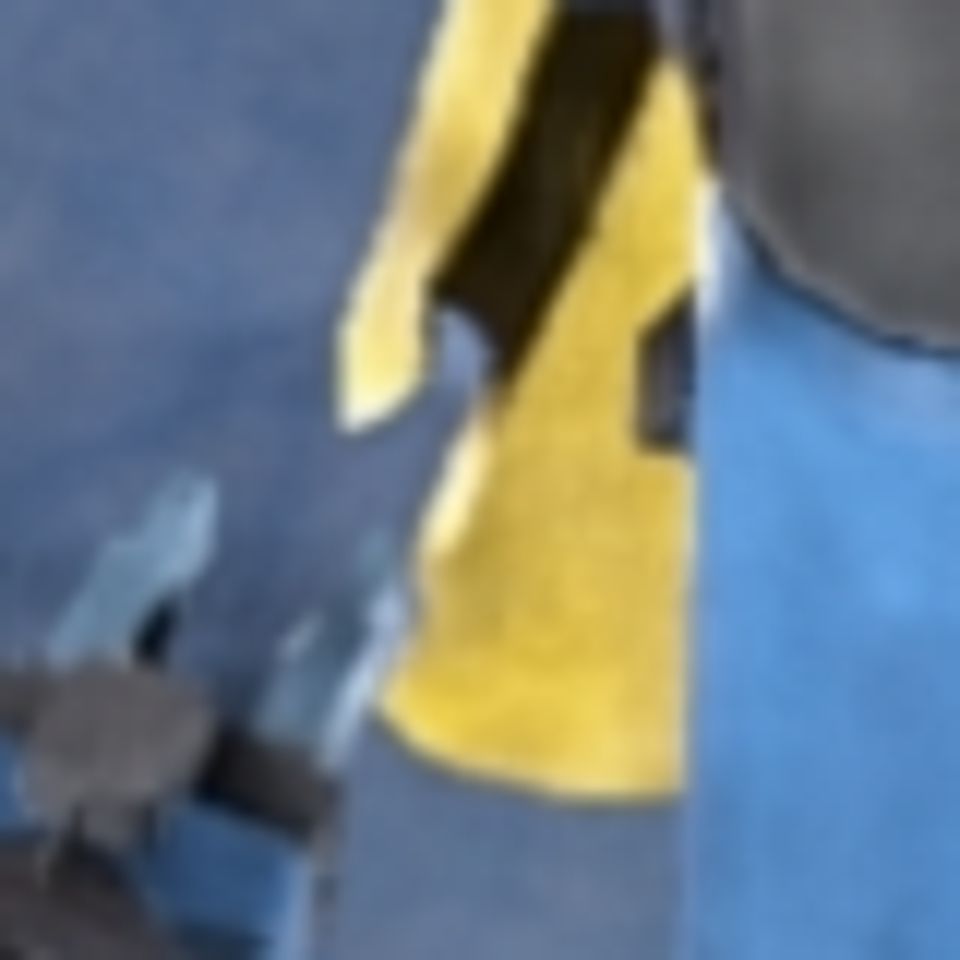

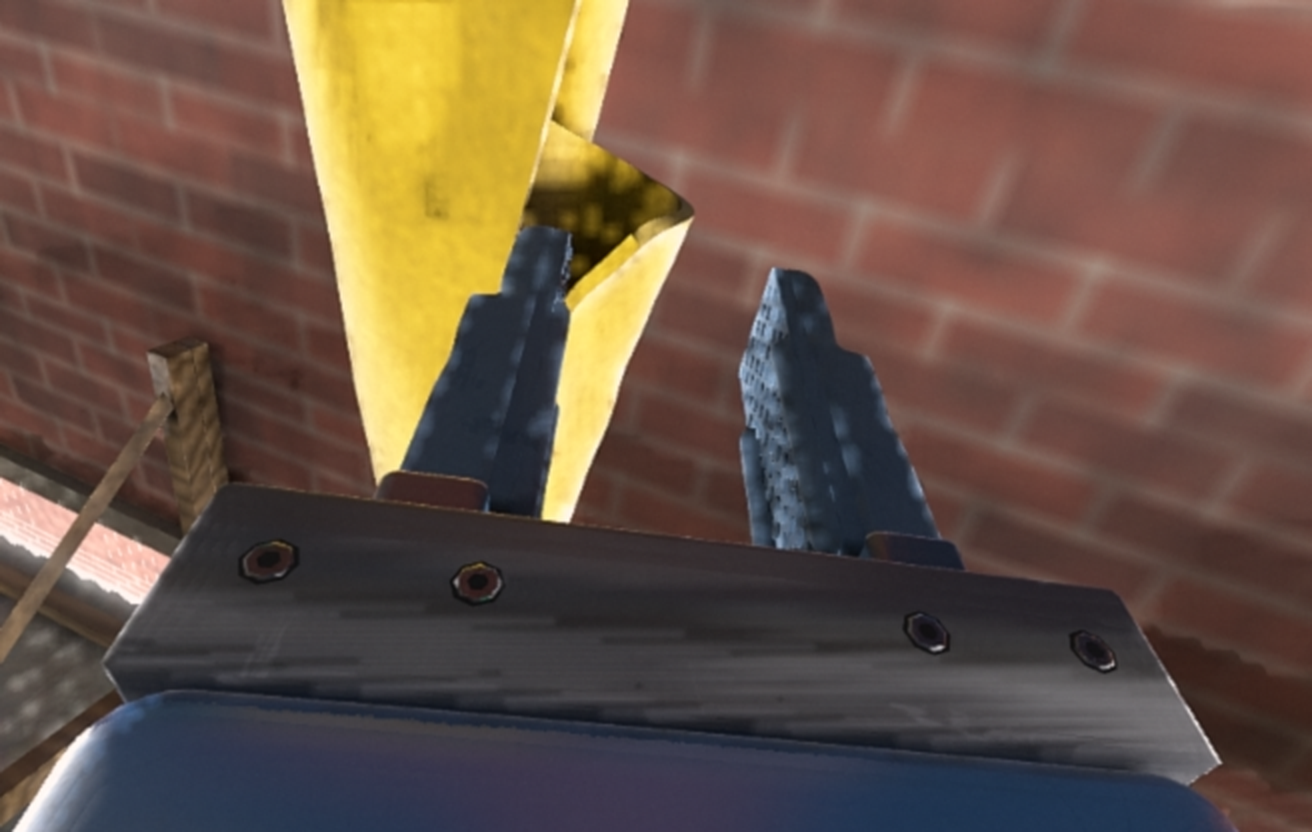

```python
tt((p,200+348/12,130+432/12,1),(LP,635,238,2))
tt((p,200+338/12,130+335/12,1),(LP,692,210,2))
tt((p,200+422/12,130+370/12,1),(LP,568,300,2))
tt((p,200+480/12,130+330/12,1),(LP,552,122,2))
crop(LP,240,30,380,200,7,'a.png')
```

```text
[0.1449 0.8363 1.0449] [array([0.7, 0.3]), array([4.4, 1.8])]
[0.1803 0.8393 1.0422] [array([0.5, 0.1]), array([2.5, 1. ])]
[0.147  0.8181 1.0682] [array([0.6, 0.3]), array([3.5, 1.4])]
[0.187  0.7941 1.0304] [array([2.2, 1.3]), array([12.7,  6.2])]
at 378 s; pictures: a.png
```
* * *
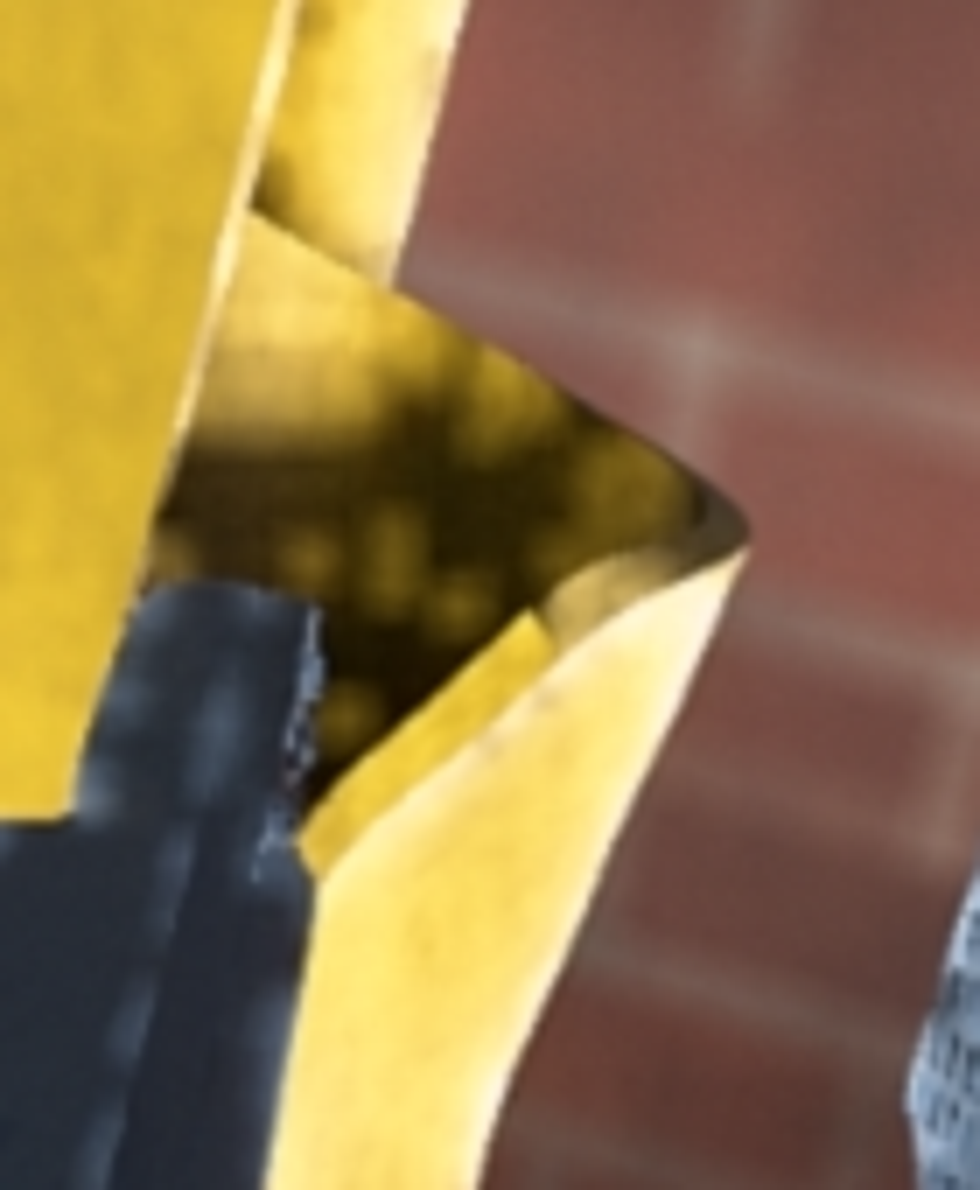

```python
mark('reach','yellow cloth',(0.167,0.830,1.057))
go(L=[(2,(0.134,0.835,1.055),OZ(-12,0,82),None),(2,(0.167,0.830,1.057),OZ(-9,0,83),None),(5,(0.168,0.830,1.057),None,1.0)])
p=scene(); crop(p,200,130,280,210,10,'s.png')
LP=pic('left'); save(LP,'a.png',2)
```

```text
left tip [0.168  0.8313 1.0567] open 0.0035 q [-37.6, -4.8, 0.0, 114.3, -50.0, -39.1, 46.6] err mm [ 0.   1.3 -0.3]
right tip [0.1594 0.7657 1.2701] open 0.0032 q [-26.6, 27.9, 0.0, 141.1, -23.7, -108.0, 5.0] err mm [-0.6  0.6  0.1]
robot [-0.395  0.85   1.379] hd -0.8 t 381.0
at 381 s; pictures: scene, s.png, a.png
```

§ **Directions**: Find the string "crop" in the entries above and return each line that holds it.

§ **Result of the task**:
crop(LP,240,30,380,200,7,'a.png')
p=scene(); crop(p,200,130,280,210,10,'s.png')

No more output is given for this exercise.